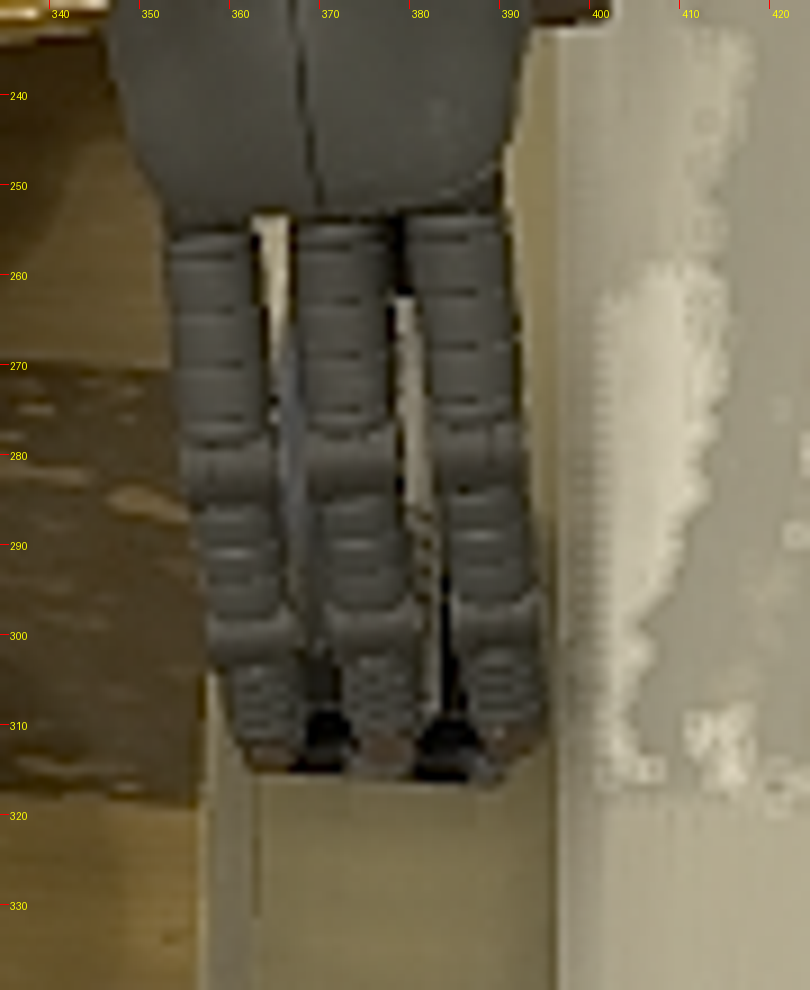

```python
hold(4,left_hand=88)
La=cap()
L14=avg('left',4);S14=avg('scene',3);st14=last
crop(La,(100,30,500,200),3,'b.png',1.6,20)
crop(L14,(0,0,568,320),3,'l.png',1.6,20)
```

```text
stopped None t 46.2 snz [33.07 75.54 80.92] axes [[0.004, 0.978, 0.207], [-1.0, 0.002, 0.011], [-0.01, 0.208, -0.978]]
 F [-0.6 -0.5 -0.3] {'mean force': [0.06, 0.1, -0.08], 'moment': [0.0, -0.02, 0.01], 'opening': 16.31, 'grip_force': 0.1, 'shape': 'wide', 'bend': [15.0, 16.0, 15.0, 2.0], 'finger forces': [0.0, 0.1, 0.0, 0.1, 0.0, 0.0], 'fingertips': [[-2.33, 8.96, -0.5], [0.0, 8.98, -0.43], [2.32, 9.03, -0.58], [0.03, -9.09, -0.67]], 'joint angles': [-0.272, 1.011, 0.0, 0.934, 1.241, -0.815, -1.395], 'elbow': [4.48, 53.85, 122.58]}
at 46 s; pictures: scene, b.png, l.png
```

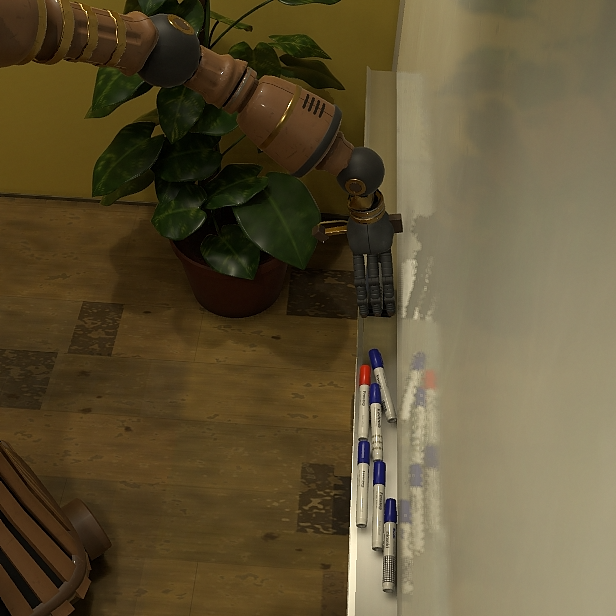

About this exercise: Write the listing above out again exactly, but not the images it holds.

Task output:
```python
hold(4,left_hand=88)
La=cap()
L14=avg('left',4);S14=avg('scene',3);st14=last
crop(La,(100,30,500,200),3,'b.png',1.6,20)
crop(L14,(0,0,568,320),3,'l.png',1.6,20)
```

```text
stopped None t 46.2 snz [33.07 75.54 80.92] axes [[0.004, 0.978, 0.207], [-1.0, 0.002, 0.011], [-0.01, 0.208, -0.978]]
 F [-0.6 -0.5 -0.3] {'mean force': [0.06, 0.1, -0.08], 'moment': [0.0, -0.02, 0.01], 'opening': 16.31, 'grip_force': 0.1, 'shape': 'wide', 'bend': [15.0, 16.0, 15.0, 2.0], 'finger forces': [0.0, 0.1, 0.0, 0.1, 0.0, 0.0], 'fingertips': [[-2.33, 8.96, -0.5], [0.0, 8.98, -0.43], [2.32, 9.03, -0.58], [0.03, -9.09, -0.67]], 'joint angles': [-0.272, 1.011, 0.0, 0.934, 1.241, -0.815, -1.395], 'elbow': [4.48, 53.85, 122.58]}
at 46 s; pictures: scene, b.png, l.png
```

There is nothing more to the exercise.